Wild Update - March 2024

Wild Update - March 2024

What's Happening in Nature - March 2024

Spring moves on apace even though the weather leaves a lot to be desired.

Migrant arrivals

The first swallows have been seen including one flying north over our Wyver Lane reserve near Belper.
Flocks of up to 50 sand martins have gathered over wetlands searching for insects hatching out from the water.
A couple of ospreys have been recorded flying north and several wheatears and a few ring ouzels have been seen.
However the migrant you are most likely to encounter on a local walk is the chiffchaff.

 

Chiffchaff

Chiffchaff - Jon Hawkins – Surrey Hills Photography

Thousands of these tiny warblers have arrived and are singing their names from woods, hedges and even gardens. In sunny periods, listen and look for them in flowering blackthorn or pussy willow where they will be flitting about catching tiny insects attracted to the flowers.

Not so Common

During my recent early morning visit to Common Farm I was pleased to hear two skylarks singing and even more delighted to see a pair of curlews displaying noisily over the west side of the farm. Local birders tell me they nest there and that four birds, possibly two pairs, have been seen this spring. Curlews used to nest in fields close to me and only a few miles outside Derby but no longer. Their demise continues apace.

 

Curlew (Numenius arquata) feeding on wet grassland, North Kent Marshes, Thames Estuary - Terry Whittaker/2020VISION

I’m also told that a barn owl can sometimes be seen but I imagine simply flying over the farm since there currently appears to be no suitable trees for them to nest in or hunting habitat.

The Peregrine’s revival

In the 1960s and 70s, whole years went by without a single peregrine being seen in the county let alone breeding here.
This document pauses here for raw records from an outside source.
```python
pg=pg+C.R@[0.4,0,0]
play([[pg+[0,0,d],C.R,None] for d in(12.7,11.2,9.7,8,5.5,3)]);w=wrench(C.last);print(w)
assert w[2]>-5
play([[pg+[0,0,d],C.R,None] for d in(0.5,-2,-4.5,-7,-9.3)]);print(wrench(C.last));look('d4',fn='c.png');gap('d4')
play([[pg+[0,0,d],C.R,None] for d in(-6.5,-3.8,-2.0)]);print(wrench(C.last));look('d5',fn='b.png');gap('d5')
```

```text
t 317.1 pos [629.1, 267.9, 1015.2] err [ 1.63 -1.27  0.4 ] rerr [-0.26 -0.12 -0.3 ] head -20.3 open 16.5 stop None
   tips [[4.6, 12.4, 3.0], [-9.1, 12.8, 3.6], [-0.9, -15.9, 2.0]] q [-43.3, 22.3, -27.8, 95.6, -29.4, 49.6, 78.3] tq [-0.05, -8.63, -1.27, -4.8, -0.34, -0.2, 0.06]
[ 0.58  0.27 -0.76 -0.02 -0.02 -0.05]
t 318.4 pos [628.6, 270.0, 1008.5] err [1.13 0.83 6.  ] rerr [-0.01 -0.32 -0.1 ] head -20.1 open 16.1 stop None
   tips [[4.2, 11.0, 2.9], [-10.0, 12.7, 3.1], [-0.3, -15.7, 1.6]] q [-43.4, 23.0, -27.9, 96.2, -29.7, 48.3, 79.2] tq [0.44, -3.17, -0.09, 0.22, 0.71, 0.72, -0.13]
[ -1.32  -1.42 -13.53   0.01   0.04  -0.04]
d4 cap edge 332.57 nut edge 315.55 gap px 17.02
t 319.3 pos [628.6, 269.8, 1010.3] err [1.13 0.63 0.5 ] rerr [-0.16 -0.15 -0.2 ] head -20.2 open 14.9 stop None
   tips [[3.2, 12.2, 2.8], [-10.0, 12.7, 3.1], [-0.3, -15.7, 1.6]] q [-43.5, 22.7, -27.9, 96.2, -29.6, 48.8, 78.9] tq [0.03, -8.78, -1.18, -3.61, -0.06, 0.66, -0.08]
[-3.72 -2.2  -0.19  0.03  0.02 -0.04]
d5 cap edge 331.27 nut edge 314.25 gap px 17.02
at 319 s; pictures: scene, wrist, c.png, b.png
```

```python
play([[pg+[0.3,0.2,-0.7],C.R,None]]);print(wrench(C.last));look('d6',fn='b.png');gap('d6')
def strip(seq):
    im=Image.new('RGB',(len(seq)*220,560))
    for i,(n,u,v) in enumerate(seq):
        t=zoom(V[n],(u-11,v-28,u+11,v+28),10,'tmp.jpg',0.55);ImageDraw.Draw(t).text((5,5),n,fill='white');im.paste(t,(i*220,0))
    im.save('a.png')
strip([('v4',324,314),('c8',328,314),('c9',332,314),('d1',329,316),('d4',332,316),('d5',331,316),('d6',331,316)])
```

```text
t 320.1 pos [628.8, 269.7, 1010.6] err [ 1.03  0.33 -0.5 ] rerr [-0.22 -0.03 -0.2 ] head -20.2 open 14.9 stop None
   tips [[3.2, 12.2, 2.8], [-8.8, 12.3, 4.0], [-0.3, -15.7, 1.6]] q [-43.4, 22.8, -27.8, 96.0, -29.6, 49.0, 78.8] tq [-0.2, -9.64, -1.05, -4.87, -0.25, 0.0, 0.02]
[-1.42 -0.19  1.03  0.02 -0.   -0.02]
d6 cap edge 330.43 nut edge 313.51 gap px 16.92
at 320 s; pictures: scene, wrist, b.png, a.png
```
DDT, dieldrin and other persistent organochlorine pesticides had taken their toll. These chemicals also negatively affected the otter population.
While a few birds had accumulated these chemicals in their system, eventually killing them outright, the main cause of the peregrine population collapse was the thinning of their egg shells which broke easily and led to a complete failure to hatch any young.
Once the poisons were outlawed, the birds that had survived in remote reaches of the UK began to repopulate their former traditional sites around the coast, in the uplands and mountains and later to old quarries and inland cliffs.
A few used old raven or crow nests on pylons and bridges and then some started to nest on tall buildings in cities.
To a peregrine, a cathedral or church tower is simply a suitably ‘tall cliff’ where it feels safe to roost, feed and, if there’s a suitably flat ledge, to nest.
Derby was one of the very first urban buildings in the UK where, in the absence of anywhere flat, we installed a nest platform (back in 2006).
 

Derby cathedral

April 2006 and a wooden nest platform was installed on Derby Cathedral tower - Nick Brown

Since then a succession of adults have reared 55 chicks. Most were colour ringed enabling them to be identified through a telescope.
One was discovered breeding on an inland cliff in North Yorkshire and another spent its first winter harassing the bird life at Rutland Water, often perching regally on an osprey nest platform there.
Now with a full clutch of four eggs, incubation is underway and will last a month before any chicks appear in late April.
With your kids (if you have any), check out the blog, web cams and video clips over the weekend: www.bit.ly/derbyblog .

Osprey

This Derby bred juvenile 'owned' this osprey platform through a whole winter! - John Wright

At eighteen years and counting, our Derby Cathedral Peregrine Project must be the longest running species project carried out by any wildlife trust!
The stats are surely impressive: 55 chicks reared, over 4.5 million hits to the cams and blog from more than 70 countries, 830 blog posts written and 22,000 comments received, over 200 Watch Point events held, 53 species of prey identified and in excess of £45K raised from private donors.

Seas of anemones and snakes heads

In a local wood I pass regularly, the wood anemones are just opening up, like everything else, earlier than usual.

wood anemone

Anemone nemorosa, Meynell Langley. NB

In my garden, it’s the snakes head fritillaries which are the stars just now.

snakes head

Nick Brown

There are now just a dozen or so meadows in the UK still clothed with thousands of these exotic flowers, notably in North Meadow at Cricklade, in Oxford and at Fox Meadow, one of four sites for them in Suffolk: Fox Fritillary Meadow Nature Reserve | Suffolk Wildlife Trust .
Fritillaries are considered to be native but only in southern England. Elsewhere they have been planted. There are only four records in Derbyshire.
The brilliant nature writer, Richard Mabey, devotes seven pages to the fritillary, its history and the fascinating customs that surround it, in his lovely book Flora Britannica (1996). I need to get my copy off the shelf more often!